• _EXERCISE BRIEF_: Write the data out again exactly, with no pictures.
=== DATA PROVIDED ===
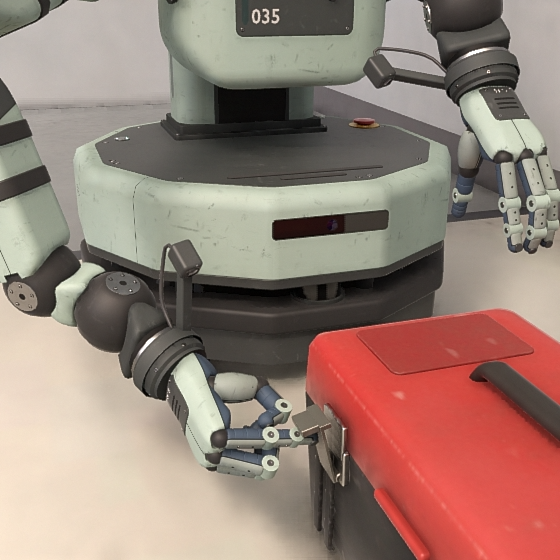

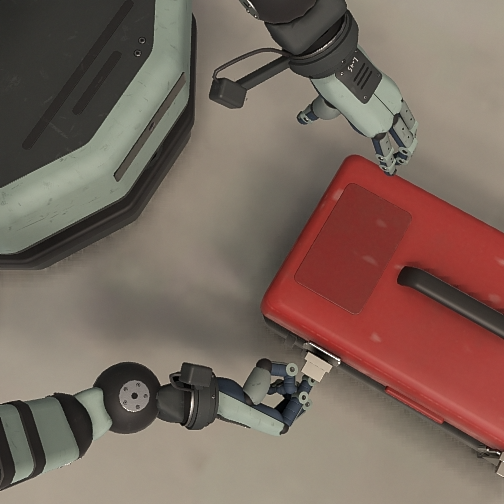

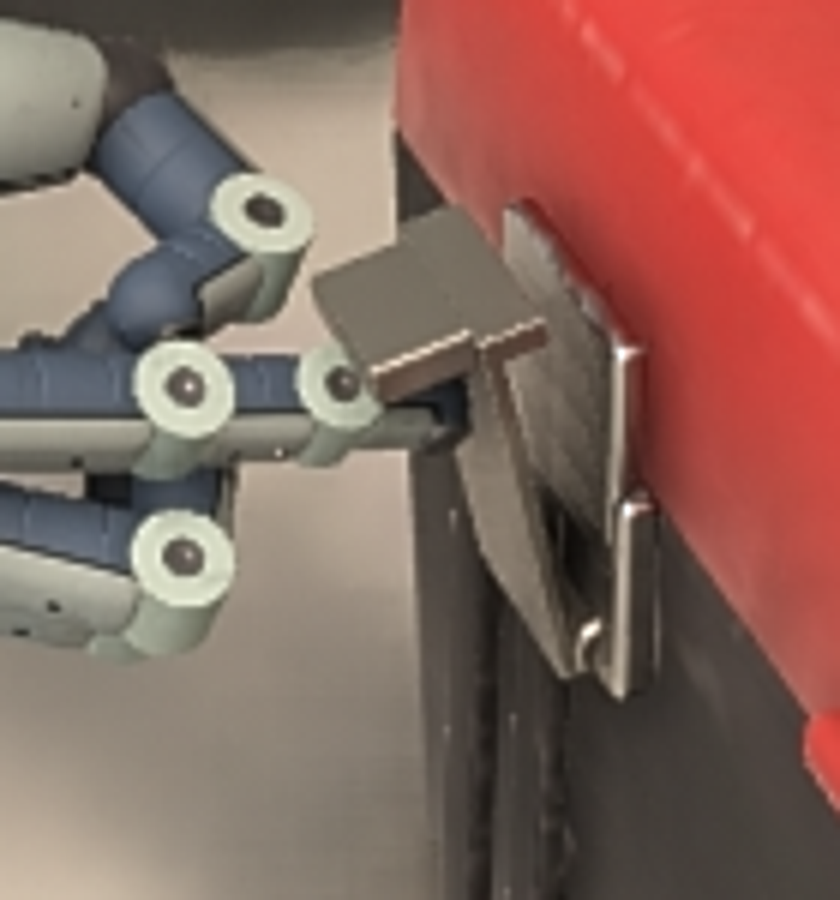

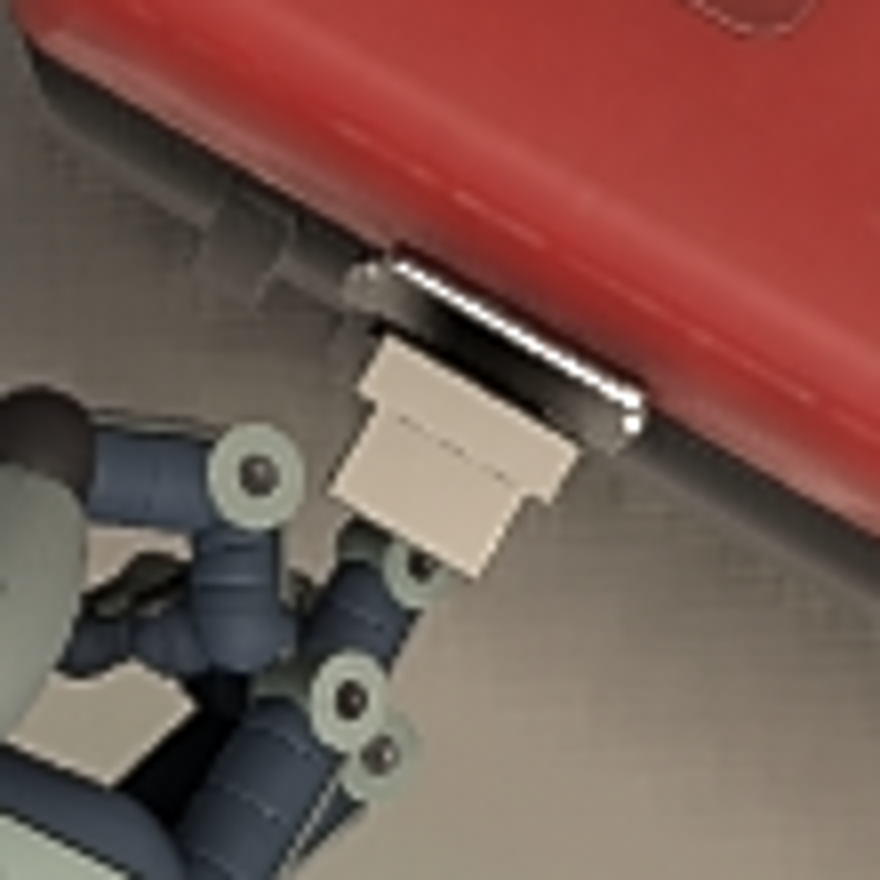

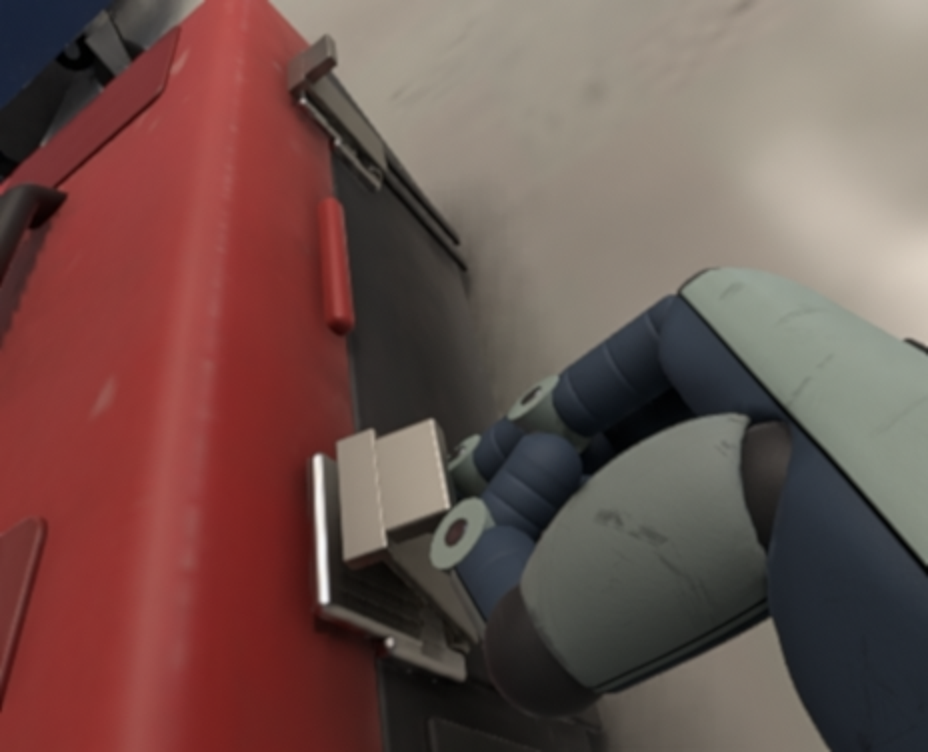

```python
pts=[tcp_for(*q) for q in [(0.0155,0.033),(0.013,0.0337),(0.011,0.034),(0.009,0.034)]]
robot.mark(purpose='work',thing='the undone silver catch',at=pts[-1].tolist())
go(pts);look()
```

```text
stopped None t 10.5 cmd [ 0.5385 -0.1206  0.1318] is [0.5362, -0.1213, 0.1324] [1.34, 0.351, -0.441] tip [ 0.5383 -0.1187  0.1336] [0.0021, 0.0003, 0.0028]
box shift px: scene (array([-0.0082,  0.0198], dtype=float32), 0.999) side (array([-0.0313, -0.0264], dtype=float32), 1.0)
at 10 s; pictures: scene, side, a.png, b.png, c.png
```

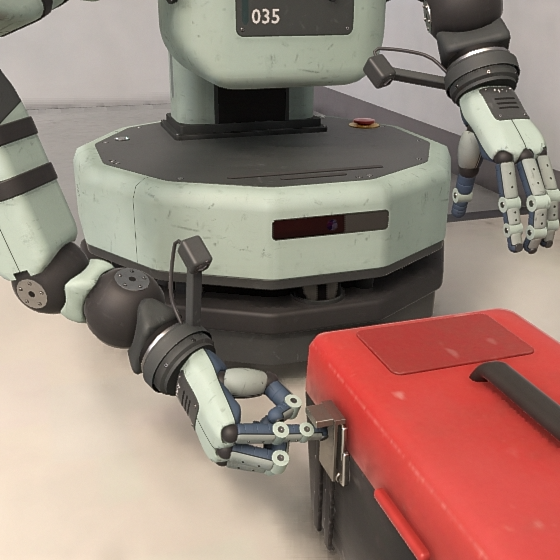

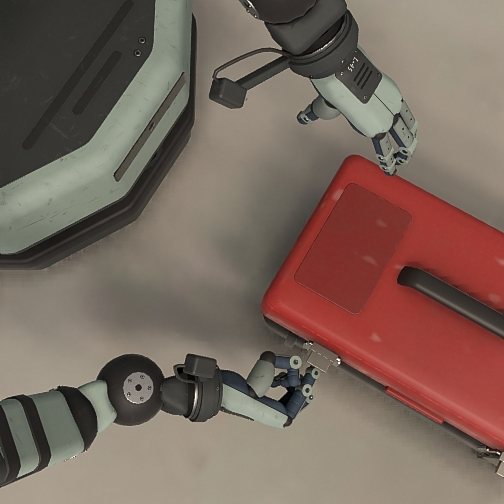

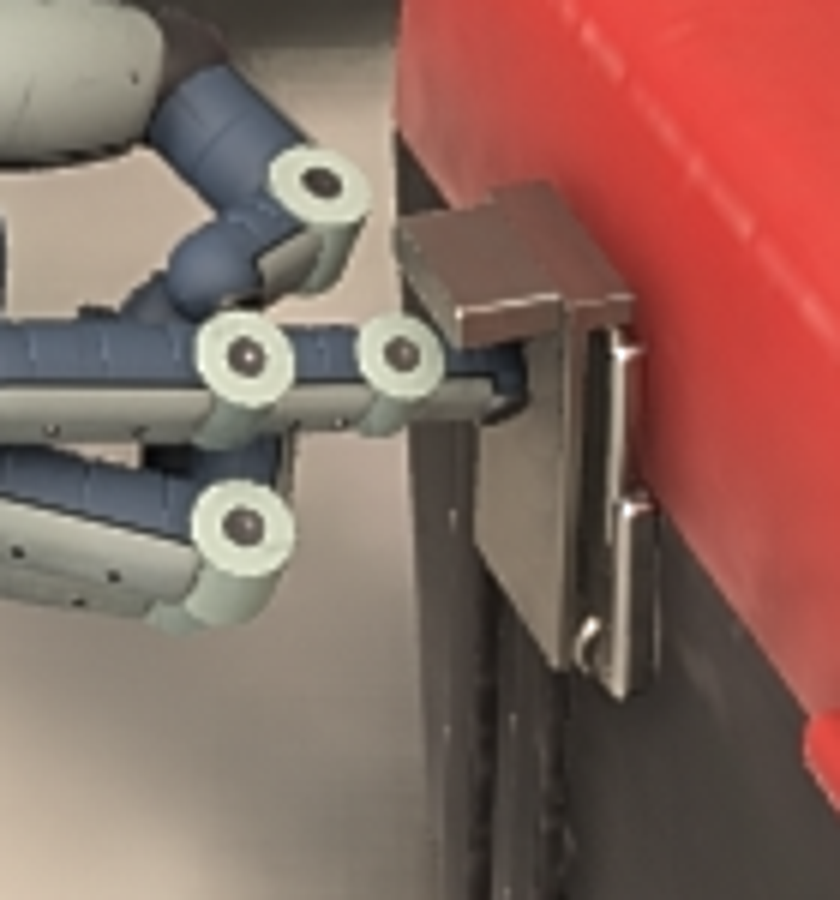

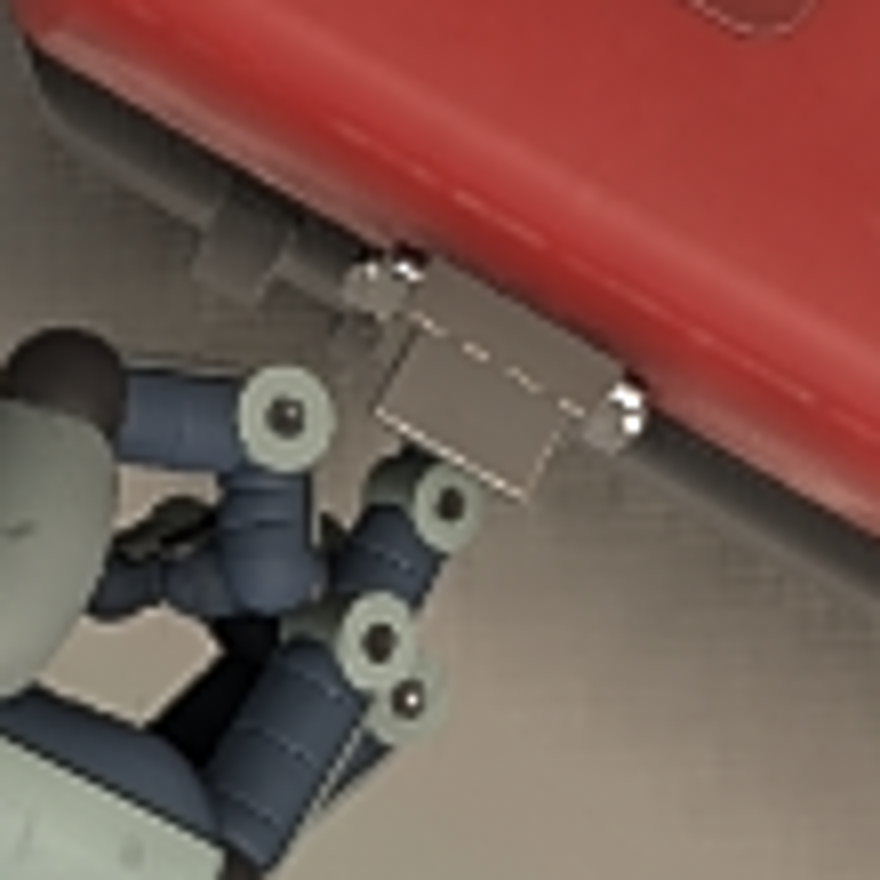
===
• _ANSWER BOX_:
```python
pts=[tcp_for(*q) for q in [(0.0155,0.033),(0.013,0.0337),(0.011,0.034),(0.009,0.034)]]
robot.mark(purpose='work',thing='the undone silver catch',at=pts[-1].tolist())
go(pts);look()
```

```text
stopped None t 10.5 cmd [ 0.5385 -0.1206  0.1318] is [0.5362, -0.1213, 0.1324] [1.34, 0.351, -0.441] tip [ 0.5383 -0.1187  0.1336] [0.0021, 0.0003, 0.0028]
box shift px: scene (array([-0.0082,  0.0198], dtype=float32), 0.999) side (array([-0.0313, -0.0264], dtype=float32), 1.0)
at 10 s; pictures: scene, side, a.png, b.png, c.png
```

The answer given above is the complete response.